安顿好了自己屋子里的众人,白牧将两个小孩子安排在自己唯一的单人床上,自己便坐在床沿上。再看看逍遥子此时正闭着眼睛,身体悬浮在半空打坐。
白牧知道此时的逍遥子并未静下心来打坐,紊乱的气息,早就出卖了他。白牧也不点破,作为山神的他,保护万千生灵是他义不容辞的责任,而现在,短短几日,这些人却变成这副模样,最后连魂魄都被徐成收去炼化。如果是自己,心里也不会好受!
“为何?生灵涂炭之时,那些神却没有一个下来?”
看了看半空中一动不动的身影,白牧也开始闭目打坐,与逍遥子相反,席地而坐。“现在的自己,必须得变强!傀儡首领不可怕,那个神秘的启夜才是真正的可怕。根据师父所描述的,那启夜并不是多强,但所做的任何一件事都不是一个能力弱的人能做出来的。只能说,那个人城府极深,根本就是看不透!”

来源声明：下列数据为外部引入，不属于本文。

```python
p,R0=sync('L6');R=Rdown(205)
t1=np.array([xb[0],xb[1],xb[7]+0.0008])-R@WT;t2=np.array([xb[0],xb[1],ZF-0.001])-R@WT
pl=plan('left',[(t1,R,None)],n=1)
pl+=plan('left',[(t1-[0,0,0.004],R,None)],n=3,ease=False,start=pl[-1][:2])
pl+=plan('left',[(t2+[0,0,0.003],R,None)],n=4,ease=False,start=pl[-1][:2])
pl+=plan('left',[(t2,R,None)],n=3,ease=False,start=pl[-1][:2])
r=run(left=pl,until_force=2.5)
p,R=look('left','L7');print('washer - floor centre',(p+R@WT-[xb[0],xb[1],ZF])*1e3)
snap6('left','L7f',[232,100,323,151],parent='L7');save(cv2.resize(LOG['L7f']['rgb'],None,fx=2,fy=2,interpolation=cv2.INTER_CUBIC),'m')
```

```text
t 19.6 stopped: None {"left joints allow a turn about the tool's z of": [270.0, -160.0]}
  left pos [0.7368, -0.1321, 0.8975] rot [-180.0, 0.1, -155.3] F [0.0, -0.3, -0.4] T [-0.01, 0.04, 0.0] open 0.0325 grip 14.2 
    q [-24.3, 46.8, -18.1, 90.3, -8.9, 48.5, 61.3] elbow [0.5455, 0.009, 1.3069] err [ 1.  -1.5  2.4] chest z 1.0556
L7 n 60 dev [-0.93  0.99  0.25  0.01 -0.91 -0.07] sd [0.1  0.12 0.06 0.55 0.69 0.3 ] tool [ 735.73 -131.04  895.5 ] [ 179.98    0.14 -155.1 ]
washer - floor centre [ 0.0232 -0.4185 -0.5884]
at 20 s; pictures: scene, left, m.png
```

体内的灵力,白牧知道,并非是只有五水沙鼠那点灵力。而自己要怎样才能完全调集出来。
世界万物产于自然,但真从其中去取纳,确实简单,但真正运用起来,却着实让人恼火,上一次,在禁地中,自己虽然已完成了在自然中吸收灵力,但用起来却有点像绣花枕头,杀伤力根本不大,而且消耗的速度更是快的没法说。
这样想着,却没有心思继续的练下去了,起身,纵身向窗外跃去,想要到外面吹吹风。也就在白牧跳出窗外的那一刻,逍遥子猛地睁开了眼。成宇豆的事还缠绕在他的脑海里,紧随其后,他便消失在这个屋子里。
此时,小烟也睁开了眼睛。眼中意味不明,只是片刻,便有闭上眼睛,睡了过去!
站在一所房子的下面,“幸福孤儿院”,看着那块一直没有换过的匾牌,院长伯伯的话犹在耳边,“我永远也不会换了这门牌,只有这样,孩子们才能真正明白自己的身份,无依无靠的自己只能靠自己的努力方能走的更远。”
前段时间回到幸福孤儿院的时候,为了防止徐成使手段便悄悄地在这里布上了灵力结界。如今怪尸横行,这孤儿院应该也能够暂时的免受其害吧!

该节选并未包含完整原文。